We propose that this is the case for the 5′ arched stripe of T7 TU that appears linked to supercoiling. This pattern is manifest at the T7 TSS in absence of neighboring transcription (Fig. 2b), but not so much in the presence of transcription or at the level of active endogenous E. coli genes. This suggests that this signal probably reflects dramatic DNA underwounding following strong T7 RNA Pol transcription, which topoisomerase I fails to counteract. In agreement, the divergent or collinear orientation of pairs of T7 promoters can strongly affect the arched stripe patterns, by blurring or alleviating them, respectively. This could explain why this pattern is not observed along native E. coli TIDs, since the density, expression level and orientation of these regions may result in similar effects. Therefore, we propose that the constraints imposed by transcription along the fiber balance each other to modulate chromosome organization and dynamics. Note that this arched pattern is therefore different from the ‘stripes’, ‘flames’ or ‘lines’ probably generated through SMC-mediated loop extrusion mechanisms in other species40,41,42. However, transiently these constraints could have multiple consequences for DNA transactions, including transcription, DNA repair and segregation, and contribute as well to the regulation of the extrusion of large DNA loops by bacteria condensins as they travel along the chromosome7,43,44.

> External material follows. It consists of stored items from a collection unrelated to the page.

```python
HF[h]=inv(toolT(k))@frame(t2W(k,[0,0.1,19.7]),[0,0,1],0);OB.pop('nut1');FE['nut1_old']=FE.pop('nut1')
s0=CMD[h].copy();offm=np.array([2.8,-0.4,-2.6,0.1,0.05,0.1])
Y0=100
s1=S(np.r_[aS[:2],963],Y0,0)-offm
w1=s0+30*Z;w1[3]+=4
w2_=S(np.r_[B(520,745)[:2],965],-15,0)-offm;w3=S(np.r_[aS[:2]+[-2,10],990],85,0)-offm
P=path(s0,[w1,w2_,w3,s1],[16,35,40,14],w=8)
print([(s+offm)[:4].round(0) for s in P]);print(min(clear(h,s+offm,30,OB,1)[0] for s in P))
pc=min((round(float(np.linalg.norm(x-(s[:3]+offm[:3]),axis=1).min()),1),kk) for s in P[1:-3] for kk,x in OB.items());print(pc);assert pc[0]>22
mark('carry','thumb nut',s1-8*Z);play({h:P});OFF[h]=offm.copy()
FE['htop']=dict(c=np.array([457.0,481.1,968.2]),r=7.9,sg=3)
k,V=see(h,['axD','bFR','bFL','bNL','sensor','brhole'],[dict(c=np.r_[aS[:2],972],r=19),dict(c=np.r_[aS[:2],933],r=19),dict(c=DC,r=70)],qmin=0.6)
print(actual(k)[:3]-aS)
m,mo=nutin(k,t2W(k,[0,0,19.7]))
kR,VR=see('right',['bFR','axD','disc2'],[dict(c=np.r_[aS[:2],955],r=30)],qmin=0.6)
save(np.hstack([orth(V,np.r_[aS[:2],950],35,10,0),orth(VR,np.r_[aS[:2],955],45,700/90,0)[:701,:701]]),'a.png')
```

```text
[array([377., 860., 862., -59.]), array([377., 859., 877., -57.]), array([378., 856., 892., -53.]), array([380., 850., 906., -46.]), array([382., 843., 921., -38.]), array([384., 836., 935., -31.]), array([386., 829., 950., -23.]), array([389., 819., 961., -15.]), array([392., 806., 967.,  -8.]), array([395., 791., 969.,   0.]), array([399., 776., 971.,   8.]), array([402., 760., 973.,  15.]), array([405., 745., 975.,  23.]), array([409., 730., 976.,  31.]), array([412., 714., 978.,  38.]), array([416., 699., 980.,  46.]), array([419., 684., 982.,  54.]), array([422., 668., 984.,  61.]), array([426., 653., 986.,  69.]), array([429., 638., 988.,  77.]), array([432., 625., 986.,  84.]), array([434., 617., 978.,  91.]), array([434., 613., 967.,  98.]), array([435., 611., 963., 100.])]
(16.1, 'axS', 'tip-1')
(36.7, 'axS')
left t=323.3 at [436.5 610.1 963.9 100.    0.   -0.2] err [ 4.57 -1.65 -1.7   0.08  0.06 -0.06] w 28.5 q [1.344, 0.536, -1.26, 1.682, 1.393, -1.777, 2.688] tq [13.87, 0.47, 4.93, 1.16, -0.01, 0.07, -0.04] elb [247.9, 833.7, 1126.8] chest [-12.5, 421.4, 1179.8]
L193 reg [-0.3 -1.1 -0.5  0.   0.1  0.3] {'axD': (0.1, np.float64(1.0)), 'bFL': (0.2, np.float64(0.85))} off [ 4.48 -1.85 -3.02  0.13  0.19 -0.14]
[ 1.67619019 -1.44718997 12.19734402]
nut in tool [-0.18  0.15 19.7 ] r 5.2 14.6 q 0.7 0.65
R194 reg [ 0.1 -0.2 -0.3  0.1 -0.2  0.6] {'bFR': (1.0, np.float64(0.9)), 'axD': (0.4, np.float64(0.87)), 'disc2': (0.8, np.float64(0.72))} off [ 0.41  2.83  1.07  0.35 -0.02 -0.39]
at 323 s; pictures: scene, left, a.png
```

Sub-kb resolution Hi-C further reveals plaid-like patterns corresponding to contacts between neighboring active endogenous TUs separated by inactive regions (Fig. 1b and Extended Data Fig. 4a), a new feature of bacterial chromosome folding. Furthermore, T7 TUs facing towards OriC (that are slightly less strong than TU facing the terminus) also display long-range trans contacts with neighboring endogenous active transcription unit upstream the promoter (Extended Data Fig. 3a), suggesting that this pattern is not specific to the E. coli polymerase. Since these distant contacts (~20–40 kb) can involve protein-coding genes (membrane and cytoplasmic proteins) and transfer RNA regulated by different transcription factors and different sigma factors (Fig. 1b,d), they may only rely on transcription. Several hypotheses may explain this phenomenon. Firstly, the decreased mobility of transcribed units (Fig. 4j), in association with either relocalization to the nucleoid periphery (Fig. 4c,e,f and ref. 17), and/or into cluster of active genes (as suggested in ref. 24), could explain such inter-TU contacts (as schematized on Fig. 4l). Secondly, the proximity of transcribing RNA Pols may favor protein–protein interactions as biomolecular condensates45. In addition, RNA production may locally reduce effective solvent quality of the cytoplasm and drive local chromosome deformation as proposed by the group of Christine Jacobs-Wagner18. Alternatively, or in combination, contacts between adjacent TUs may also be modulated by loop extrusion by the E. coli condensin MukB43. Loops would extend until they encounter actively transcribed regions that would act as permissive roadblocks or extrusion slowing zones, resulting in enriched contacts between them. Future experiments will be required to assess the contribution(s) of these elements to the folding of transcribed units.

TIDs structural features depend on both transcription level and genomic context, demonstrating that all loci along the chromosome are not subject to transcription-induced mechanical stresses in the same way. For instance, TIDs should form the center of twin-supercoiled domains4 recently described using psoralen crosslinking detectable around HEGs (that is, ribosomal operons)5 that will span ±25 kb. The relationship between the basic structuring elements that are TIDs and higher-level features of chromosome organization (for example, plectonemic loops9,10, macrodomains46 and supercoiling domains5) is not deciphered in E. coli. However, it has been shown that HEG (that results in strong TIDs) represent permissive barriers to cohesin loop extrusions in other species such as Bacillus subtilis43. A potential influence of TIDs on the E. coli SMC MukB could emerge in the future. Also, HEG (for example, ribosomal operons) are frequent in the oriC proximal part of the genome, and the resulting TIDs and associated pronounced ‘plaid-like’ patterns may influence oriC region folding revealed by Hi-C13,14, recombination46 and imaging14 or supercoiling of this region5. This pattern falls within the more general propensity of all adjacent expressed sequences to contact each other more frequently, and thus this behavior would not be specific but only magnified at ribosomal DNA operons.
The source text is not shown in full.